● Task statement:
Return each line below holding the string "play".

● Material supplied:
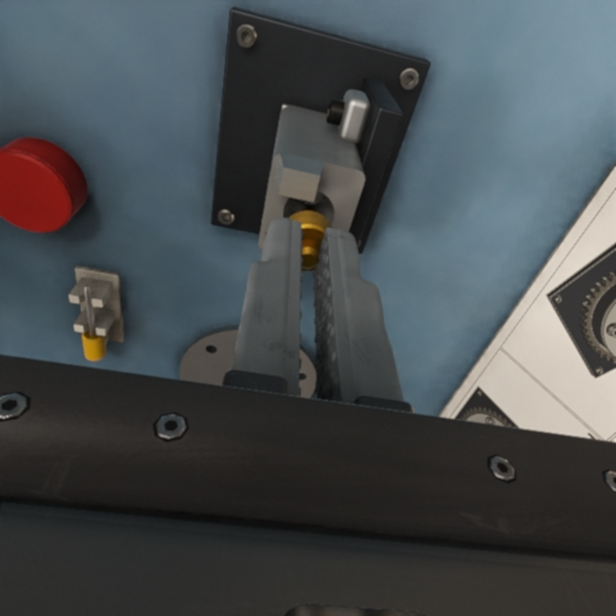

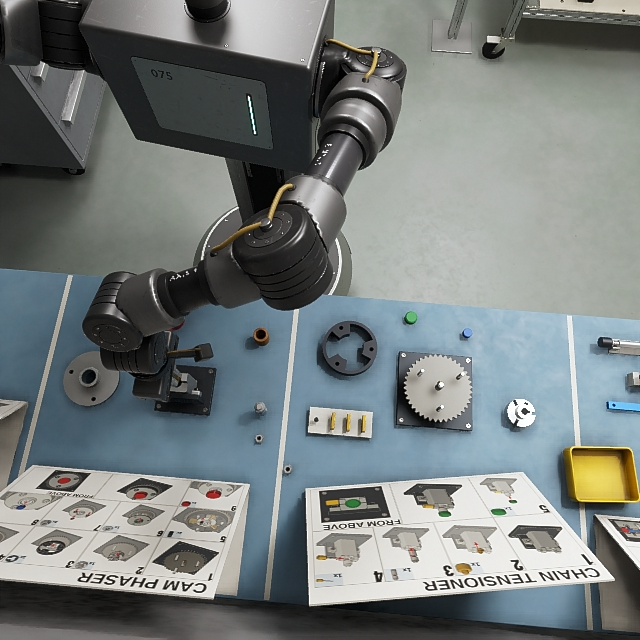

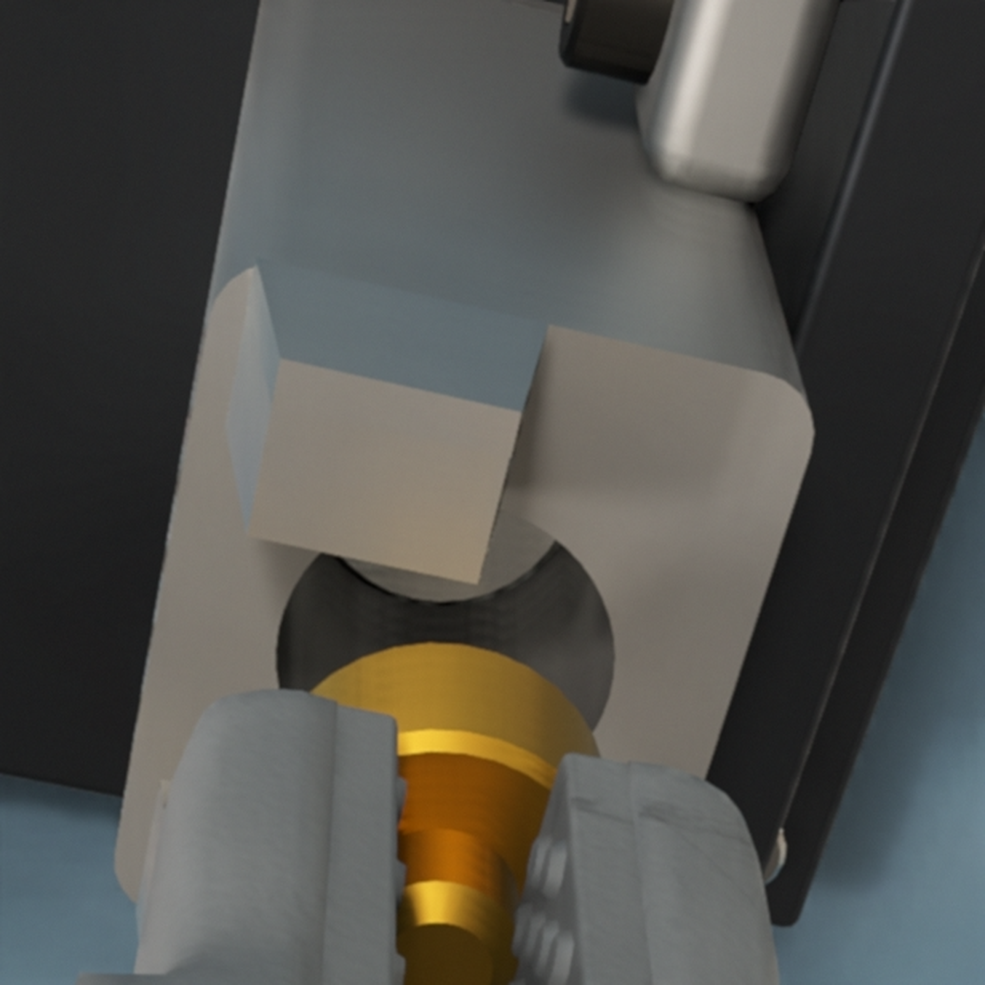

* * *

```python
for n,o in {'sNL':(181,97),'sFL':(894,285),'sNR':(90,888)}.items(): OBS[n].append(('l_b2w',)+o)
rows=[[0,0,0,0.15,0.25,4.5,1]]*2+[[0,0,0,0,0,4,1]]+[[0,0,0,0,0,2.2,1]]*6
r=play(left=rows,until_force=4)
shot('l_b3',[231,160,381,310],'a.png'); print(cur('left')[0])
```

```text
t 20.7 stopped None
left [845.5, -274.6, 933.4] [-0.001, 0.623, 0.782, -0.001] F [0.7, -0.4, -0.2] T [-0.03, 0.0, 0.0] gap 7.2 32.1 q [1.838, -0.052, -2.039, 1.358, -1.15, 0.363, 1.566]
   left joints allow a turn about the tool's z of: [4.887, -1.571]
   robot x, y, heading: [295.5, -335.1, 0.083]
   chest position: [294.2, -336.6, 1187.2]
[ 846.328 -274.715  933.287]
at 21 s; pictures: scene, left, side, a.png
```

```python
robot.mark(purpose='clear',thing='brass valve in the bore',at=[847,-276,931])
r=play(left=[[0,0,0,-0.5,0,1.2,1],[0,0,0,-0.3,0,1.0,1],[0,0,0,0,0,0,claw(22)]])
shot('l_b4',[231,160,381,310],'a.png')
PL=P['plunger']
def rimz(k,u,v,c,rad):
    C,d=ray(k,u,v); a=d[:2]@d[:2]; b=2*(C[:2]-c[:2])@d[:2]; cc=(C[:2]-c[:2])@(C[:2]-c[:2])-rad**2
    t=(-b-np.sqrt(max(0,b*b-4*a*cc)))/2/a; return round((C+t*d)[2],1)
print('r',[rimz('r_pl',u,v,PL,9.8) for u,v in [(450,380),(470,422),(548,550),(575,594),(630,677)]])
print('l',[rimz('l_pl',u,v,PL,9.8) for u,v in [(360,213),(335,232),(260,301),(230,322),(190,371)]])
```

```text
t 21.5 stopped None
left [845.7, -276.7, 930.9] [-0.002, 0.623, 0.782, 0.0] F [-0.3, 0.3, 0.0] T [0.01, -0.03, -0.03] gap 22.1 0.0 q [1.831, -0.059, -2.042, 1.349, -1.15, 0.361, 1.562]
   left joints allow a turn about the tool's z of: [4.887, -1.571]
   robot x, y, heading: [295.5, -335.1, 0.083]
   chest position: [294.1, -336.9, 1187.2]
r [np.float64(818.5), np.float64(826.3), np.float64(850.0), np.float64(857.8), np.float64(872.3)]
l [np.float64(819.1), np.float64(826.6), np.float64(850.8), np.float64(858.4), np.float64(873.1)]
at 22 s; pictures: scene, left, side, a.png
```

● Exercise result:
r=play(left=rows,until_force=4)
r=play(left=[[0,0,0,-0.5,0,1.2,1],[0,0,0,-0.3,0,1.0,1],[0,0,0,0,0,0,claw(22)]])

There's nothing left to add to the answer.